Now in its 5th season of bringing free, professional, classical summer theatre to Los Angeles-area audiences, Culver City Public Theatre (CCPT) is currently enjoying the success of a well-received, audience-pleasing run of Shakespeare’s comedy "All’s Well That Ends Well", but will take a decidedly darker turn by presenting Sophocles’ chilling drama, "Oedipus Rex". Performances are scheduled for the weekends of August 2-3 and 9-10 at 2pm in beautiful Dr. Paul Carlson Memorial Park.

Sophocles is universally regarded as one of the great playwrights of the Golden Age and his story of Oedipus the King is considered his masterpiece. Admired as an innovator by his contemporaries, CCPT will bring this shocking tale of a tormented king even closer to the consciousness of modern audiences, in part, by utilizing a contemporary translation of the original Sophocles text.

Director Alexander Wells explains, "By exploring the deep spiritualities of the play, by placing it in a mythic setting of Northern California in the late 1960s and by adding chorus music I hope to make the psychological reality of the story and the morality of the ancient Greeks more relevant to us."

Wells returns for his fourth consecutive season, having previously mounted CCPT’s memorable productions of Plautus' "The Braggart Soldier", Henry Fielding's "Tom Thumb" and last season’s Italian Renaissance classic comedy, "The Deceived".

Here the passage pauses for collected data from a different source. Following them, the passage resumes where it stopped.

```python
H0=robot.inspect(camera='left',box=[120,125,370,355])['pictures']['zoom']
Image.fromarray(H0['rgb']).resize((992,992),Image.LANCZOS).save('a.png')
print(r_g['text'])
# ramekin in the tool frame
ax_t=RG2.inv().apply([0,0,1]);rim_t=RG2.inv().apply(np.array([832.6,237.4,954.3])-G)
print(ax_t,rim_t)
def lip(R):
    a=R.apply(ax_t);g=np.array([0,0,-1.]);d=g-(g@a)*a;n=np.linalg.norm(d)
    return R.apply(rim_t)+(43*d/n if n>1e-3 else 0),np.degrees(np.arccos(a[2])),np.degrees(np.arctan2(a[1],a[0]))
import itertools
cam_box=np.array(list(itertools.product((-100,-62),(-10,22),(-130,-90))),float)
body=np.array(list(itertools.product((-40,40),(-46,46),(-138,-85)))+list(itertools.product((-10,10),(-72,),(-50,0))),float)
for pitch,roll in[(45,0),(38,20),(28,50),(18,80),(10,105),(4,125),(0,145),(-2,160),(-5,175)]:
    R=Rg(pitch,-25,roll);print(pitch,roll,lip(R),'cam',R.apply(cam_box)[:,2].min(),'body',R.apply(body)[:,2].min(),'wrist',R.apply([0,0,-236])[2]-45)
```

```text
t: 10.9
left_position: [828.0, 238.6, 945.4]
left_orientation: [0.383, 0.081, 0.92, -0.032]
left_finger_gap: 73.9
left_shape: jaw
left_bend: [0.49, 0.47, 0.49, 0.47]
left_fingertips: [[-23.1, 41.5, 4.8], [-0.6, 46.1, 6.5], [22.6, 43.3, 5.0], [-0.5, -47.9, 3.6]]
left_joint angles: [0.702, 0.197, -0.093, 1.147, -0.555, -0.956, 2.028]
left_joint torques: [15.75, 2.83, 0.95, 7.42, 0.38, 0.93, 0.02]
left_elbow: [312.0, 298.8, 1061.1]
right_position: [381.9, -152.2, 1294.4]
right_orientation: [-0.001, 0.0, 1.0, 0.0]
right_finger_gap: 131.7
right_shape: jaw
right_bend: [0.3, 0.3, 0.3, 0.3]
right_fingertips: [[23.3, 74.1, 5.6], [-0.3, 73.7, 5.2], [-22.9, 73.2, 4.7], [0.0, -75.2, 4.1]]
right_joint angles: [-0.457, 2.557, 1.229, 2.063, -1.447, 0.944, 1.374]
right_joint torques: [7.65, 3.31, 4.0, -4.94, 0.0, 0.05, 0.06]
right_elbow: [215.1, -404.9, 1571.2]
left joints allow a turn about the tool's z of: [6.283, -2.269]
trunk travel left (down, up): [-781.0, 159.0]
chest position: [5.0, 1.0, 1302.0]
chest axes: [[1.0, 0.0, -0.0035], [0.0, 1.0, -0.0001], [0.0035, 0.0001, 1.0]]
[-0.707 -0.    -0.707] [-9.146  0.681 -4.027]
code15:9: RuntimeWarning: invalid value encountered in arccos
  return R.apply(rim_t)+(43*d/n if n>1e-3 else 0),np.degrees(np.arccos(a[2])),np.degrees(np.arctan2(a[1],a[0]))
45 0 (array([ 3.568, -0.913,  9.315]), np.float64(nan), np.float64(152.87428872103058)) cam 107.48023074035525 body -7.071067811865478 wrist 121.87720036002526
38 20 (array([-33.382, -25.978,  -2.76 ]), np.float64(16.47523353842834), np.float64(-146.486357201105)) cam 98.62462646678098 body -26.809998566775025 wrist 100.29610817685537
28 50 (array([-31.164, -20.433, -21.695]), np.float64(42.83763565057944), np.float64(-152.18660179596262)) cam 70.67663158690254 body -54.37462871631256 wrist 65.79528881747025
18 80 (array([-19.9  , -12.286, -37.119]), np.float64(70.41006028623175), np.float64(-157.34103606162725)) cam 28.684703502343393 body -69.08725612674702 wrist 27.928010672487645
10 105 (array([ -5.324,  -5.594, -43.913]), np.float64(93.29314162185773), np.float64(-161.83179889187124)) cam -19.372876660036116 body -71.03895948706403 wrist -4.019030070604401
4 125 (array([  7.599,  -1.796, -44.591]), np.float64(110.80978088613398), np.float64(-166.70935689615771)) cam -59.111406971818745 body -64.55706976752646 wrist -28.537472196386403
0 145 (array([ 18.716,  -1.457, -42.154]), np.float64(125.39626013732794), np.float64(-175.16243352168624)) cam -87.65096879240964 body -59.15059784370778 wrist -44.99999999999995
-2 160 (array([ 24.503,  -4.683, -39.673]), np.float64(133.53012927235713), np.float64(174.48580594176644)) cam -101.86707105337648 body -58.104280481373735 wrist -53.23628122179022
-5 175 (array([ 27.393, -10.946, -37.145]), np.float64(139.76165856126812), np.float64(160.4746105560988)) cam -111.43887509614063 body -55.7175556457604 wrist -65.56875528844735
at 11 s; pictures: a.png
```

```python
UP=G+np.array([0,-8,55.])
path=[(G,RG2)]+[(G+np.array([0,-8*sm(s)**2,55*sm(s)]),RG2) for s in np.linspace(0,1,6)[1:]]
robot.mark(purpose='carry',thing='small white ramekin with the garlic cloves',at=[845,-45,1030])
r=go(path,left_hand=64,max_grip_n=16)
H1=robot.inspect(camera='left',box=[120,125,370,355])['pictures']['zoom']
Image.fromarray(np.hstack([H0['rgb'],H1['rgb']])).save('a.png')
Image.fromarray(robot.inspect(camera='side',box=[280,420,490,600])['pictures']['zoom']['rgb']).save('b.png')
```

"'Oedipus' was selected because we have a very loyal group of fans of Greek theatre. Greek plays are the origin of theatre, and yet no one in L.A. dares to take them on. We do very well with our presentations of the Greek Dramas, and there is a contingent out there that seeks it," explained CCPT Vice President Kyle Nudo.

Oedipus may have thought he put the worst behind him. After solving the riddle of the Sphinx and ascending to the throne, he weds Iokaste. She is the widow of the late King Laios who was murdered while desperately trying to flee from the fate of a disquieting prophecy. But the haunting by similar prophecies, the consequences of another pestilence in his kingdom and the secrets of an abandoned baby may ultimately doom this archetypal tragic hero.

The cast will include a number of guest actors. Chris Shore takes on the challenging title role having most recently been seen as David in the UCLA production of "Company" under the distinguished direction of Tony winner John Rubinstein. In addition, he has performed such wide-ranging roles as Conrad Birdie in "Bye Bye Birdie" (Peninsula Center Stage) and Orsino in "Twelfth Night" (Shady Shakespeare Company). Iokaste will be portrayed by recent New York City transplant Lorraine Pope. Her numerous stage credits include "The Three Sisters" and "A Midsummer Night’s Dream". CCPT company members in the cast include Greg Ellery and Tom Hyer.

The outdoor stage setting will be designed by Susan D. Wells, costumes are by RoseMarie Fabiano and original music by L.A.-based Cesar Benito.

CCPT will round out its 2003 season with decidedly lighter fare. In Moličre’s "Scapin (The Scams of Scapin)" a brilliant and mischievous servant opens a can of slapstick on his masters. Directed by Douglas Green. Hilarity, suitable for audiences of all ages, will be enjoyed in performances August 16-17 and 23-24th.

Dr. Paul Carlson Memorial Park is located at the corner of Motor Avenue and Braddock Drive in historic Culver City, CA. All performances are held during the summer on Saturdays and Sundays at 2:00 p.m. The public is invited to bring their lawn chairs and blankets to attend the productions which are intended for young and adult audiences alike.

Culver City Public Theatre is sponsored by the Culver City Department of Parks, Recreation and Community Services and by generous grants from the City of Culver City and The Cultural Affairs Commission. Additional funding comes from donations from local businesses and patrons.